Ingredients for a French Apricot Tart
Here are the ingredients I use to enhance the apricots, while keeping the recipe simple and tasty. The exact quantities are in the recipe card.
- Puff pastry: I love puff pastry for a classic French-style tart (try homemade puff pastry if you’re up for it!). A sweet shortcrust pastry works well too, especially if you make it from scratch.
- Apricots: Choose ripe, fragrant apricots for the best flavor.
- Brown sugar: Balances the tartness of the apricots.
- Ground almonds: Helps absorb the fruit’s juices while adding a delicate nutty flavor. In the US, you’ll often find it labeled as almond flour.
- Fresh thyme: I add some after cooking, for a subtle herbal note.
📌 Pro tip: Try swapping the almond flour for hazelnut flour for a richer, more aromatic version!

How to Make a French Apricot Tart in 3 Easy Steps
- Prepare the crust: Roll out the puff pastry in a tart pan or pie dish. Prick the bottom with a fork, then sprinkle evenly with almond flour to help keep the crust crisp.

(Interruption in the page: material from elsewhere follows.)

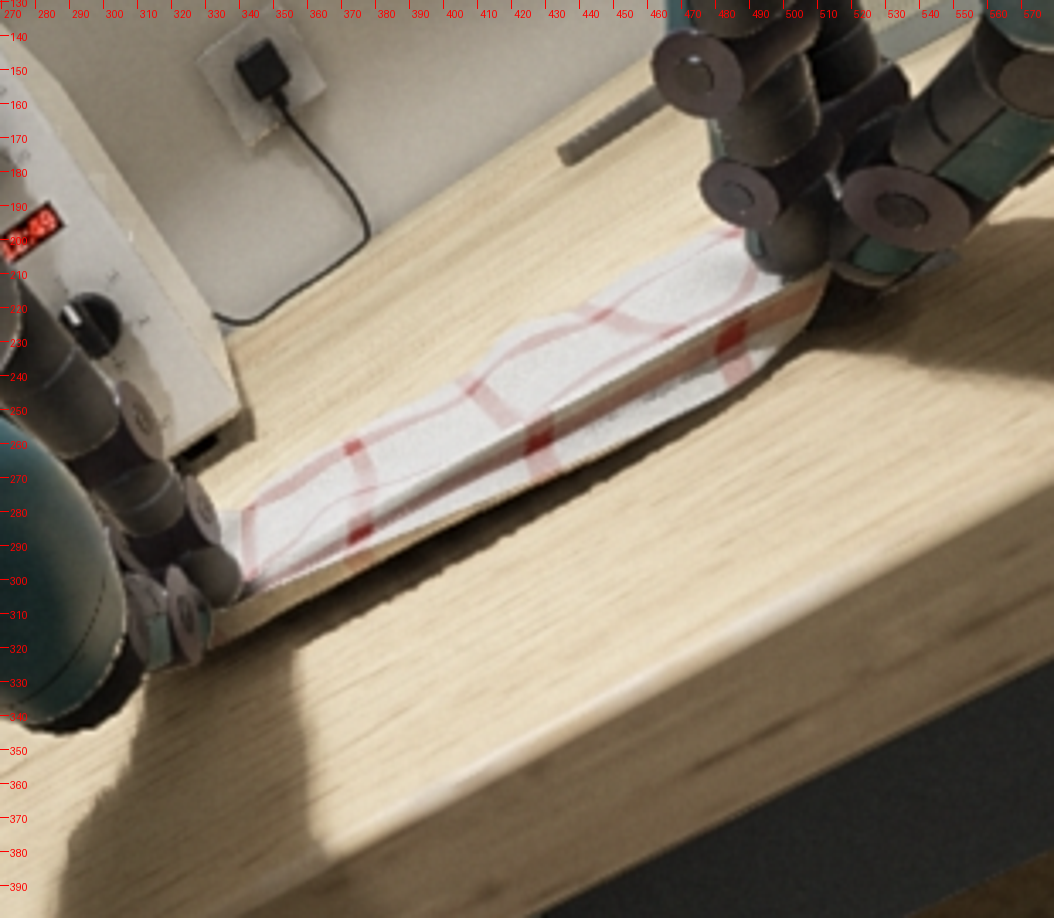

- Add the fruit: Pit and quarter the apricots. Arrange them attractively in a circular pattern, cut side up. Sprinkle with brown sugar and dot with small cubes of butter.
- Bake and finish: Bake at 350°F (180°C) for 30–35 minutes, until the crust is golden and the apricots are tender. Let cool slightly, then garnish with fresh thyme.

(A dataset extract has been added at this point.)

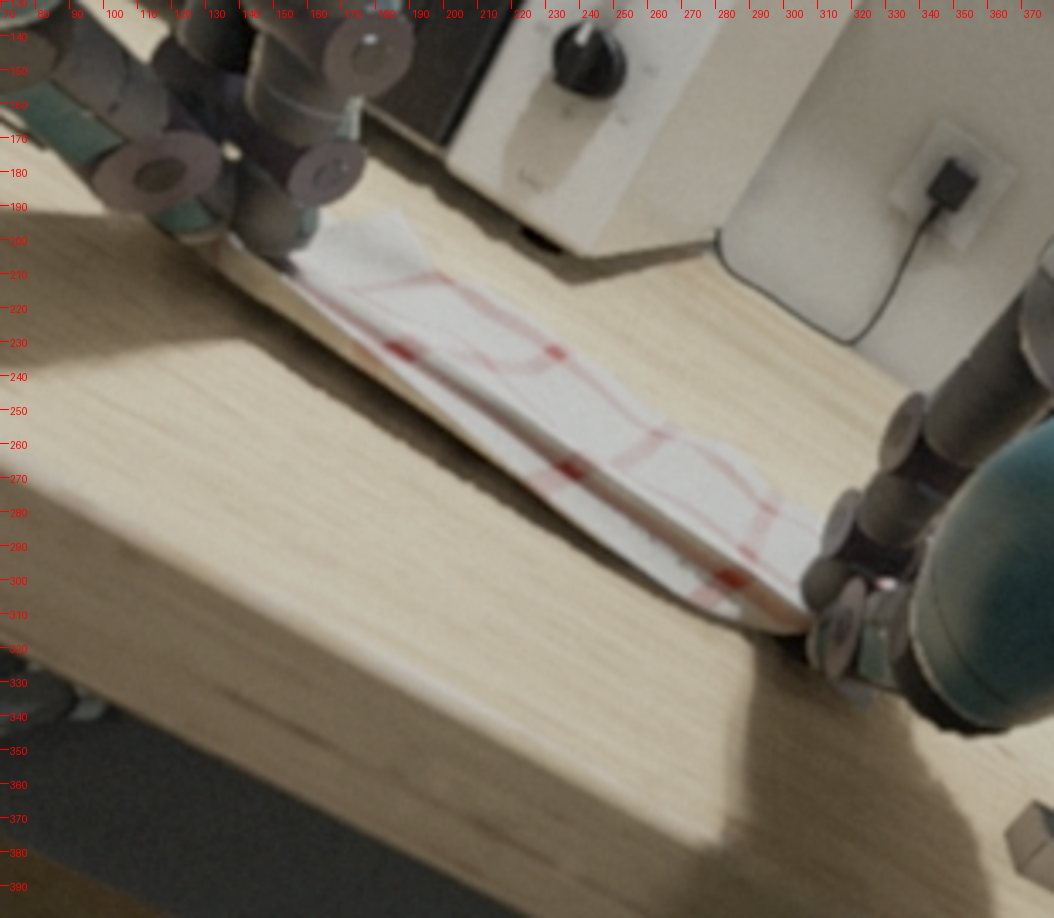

How to Serve French Apricot Tart
This tart tastes best when it has cooled down just a bit—warm, but not hot—so the pastry stays crisp. Here are some serving ideas:
- Serve as a dessert after a light dish like my Oven-Baked Chicken with Green Olives or a summer salad.
- Add a scoop of vanilla ice cream or a dollop of homemade whipped cream (chantilly).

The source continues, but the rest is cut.